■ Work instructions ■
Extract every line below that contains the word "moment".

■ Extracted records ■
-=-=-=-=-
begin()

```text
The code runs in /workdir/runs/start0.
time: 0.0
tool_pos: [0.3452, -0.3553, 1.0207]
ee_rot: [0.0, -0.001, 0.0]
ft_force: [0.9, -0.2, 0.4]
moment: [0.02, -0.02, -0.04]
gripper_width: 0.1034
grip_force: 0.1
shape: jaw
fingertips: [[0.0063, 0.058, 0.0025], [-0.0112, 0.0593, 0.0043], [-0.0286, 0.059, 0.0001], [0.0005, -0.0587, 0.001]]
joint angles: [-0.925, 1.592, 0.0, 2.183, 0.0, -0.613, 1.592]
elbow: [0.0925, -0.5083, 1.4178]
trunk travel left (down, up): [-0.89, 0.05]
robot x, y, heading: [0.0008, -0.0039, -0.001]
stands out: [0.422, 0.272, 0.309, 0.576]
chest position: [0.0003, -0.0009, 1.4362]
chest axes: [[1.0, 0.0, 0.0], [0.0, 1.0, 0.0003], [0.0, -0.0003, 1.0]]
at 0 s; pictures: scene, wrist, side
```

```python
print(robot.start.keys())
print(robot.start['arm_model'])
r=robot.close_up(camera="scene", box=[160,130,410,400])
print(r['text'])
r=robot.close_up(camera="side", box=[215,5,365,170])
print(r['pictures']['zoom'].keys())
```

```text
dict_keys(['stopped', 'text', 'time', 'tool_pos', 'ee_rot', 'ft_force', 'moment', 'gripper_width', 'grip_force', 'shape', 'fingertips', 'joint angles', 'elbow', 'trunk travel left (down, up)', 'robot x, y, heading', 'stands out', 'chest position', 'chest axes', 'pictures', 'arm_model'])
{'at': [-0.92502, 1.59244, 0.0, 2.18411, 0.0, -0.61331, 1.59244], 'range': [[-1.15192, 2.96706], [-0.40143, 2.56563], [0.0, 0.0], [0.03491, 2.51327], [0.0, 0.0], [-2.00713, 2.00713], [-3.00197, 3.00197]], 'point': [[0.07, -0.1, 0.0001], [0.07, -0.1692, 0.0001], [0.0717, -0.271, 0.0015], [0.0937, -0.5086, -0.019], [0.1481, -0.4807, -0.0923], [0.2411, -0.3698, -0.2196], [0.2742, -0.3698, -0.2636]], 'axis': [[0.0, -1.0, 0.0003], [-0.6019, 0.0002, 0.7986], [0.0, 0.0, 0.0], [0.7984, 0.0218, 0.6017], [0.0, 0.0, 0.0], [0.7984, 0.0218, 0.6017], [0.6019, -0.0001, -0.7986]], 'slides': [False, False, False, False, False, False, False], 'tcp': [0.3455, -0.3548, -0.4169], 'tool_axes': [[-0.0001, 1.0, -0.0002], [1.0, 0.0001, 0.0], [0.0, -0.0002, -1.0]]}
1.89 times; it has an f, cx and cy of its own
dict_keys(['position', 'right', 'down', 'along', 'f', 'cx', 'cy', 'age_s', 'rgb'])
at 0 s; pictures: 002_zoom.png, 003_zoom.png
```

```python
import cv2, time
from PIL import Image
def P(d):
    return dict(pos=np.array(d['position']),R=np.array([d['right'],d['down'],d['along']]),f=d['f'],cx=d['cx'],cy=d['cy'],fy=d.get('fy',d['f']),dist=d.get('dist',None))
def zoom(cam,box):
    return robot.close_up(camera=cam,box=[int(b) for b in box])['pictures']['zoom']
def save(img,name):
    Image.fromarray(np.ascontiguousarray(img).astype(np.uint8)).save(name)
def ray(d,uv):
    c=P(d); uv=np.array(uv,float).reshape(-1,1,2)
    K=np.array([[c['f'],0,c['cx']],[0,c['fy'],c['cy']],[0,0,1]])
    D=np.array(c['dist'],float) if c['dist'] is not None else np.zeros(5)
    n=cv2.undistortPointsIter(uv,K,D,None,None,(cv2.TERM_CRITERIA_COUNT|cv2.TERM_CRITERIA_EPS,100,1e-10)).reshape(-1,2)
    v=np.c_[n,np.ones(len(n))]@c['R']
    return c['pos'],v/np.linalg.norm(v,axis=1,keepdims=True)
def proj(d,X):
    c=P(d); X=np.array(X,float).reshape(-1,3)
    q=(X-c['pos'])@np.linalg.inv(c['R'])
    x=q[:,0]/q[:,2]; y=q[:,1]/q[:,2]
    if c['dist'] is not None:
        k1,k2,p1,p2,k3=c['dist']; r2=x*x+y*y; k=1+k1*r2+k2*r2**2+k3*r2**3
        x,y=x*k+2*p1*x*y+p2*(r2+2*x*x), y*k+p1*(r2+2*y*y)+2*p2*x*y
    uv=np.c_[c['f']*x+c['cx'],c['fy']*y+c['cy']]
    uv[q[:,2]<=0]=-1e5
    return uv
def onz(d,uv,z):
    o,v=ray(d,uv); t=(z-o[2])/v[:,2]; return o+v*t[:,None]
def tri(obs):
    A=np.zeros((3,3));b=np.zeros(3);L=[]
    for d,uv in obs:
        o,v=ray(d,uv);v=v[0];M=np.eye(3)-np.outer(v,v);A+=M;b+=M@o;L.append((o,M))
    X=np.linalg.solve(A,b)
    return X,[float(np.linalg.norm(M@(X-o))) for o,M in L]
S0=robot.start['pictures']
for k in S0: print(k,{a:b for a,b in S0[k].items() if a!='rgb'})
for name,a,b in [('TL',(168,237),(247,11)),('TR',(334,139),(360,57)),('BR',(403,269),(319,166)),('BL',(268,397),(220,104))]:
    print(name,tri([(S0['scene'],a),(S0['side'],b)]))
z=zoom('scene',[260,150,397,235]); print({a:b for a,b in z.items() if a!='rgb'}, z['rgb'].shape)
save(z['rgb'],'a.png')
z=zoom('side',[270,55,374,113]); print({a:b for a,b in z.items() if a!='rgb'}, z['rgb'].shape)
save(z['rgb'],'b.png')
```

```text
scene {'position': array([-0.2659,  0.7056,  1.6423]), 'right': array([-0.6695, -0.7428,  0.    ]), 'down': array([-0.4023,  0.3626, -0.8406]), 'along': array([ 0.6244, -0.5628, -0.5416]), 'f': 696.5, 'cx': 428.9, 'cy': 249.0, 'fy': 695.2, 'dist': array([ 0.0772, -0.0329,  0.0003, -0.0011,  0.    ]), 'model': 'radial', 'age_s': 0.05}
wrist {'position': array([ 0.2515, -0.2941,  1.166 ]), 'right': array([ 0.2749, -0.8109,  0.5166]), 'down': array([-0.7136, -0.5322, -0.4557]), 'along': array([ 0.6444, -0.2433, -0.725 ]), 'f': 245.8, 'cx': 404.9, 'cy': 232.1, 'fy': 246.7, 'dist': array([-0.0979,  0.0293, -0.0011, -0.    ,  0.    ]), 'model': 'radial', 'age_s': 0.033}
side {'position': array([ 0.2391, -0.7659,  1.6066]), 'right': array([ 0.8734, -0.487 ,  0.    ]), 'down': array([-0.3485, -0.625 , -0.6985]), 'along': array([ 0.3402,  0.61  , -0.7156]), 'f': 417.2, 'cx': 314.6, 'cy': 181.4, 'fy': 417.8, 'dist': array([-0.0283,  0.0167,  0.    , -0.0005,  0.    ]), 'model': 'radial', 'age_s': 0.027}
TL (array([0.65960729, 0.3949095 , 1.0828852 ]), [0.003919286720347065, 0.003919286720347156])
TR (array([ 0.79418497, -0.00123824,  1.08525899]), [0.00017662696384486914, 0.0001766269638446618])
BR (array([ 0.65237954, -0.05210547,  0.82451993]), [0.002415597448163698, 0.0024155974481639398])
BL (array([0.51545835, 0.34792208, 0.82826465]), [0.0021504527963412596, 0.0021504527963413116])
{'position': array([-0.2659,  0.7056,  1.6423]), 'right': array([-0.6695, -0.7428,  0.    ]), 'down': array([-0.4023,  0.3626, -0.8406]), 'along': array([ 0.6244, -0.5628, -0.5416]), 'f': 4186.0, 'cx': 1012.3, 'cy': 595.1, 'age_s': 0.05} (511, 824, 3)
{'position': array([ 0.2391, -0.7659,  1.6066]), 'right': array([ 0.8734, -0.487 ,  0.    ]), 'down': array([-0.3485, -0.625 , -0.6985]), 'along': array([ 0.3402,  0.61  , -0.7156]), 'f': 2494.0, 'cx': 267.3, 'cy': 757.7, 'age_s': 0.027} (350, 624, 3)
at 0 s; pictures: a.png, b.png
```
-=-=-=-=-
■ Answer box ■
moment: [0.02, -0.02, -0.04]
dict_keys(['stopped', 'text', 'time', 'tool_pos', 'ee_rot', 'ft_force', 'moment', 'gripper_width', 'grip_force', 'shape', 'fingertips', 'joint angles', 'elbow', 'trunk travel left (down, up)', 'robot x, y, heading', 'stands out', 'chest position', 'chest axes', 'pictures', 'arm_model'])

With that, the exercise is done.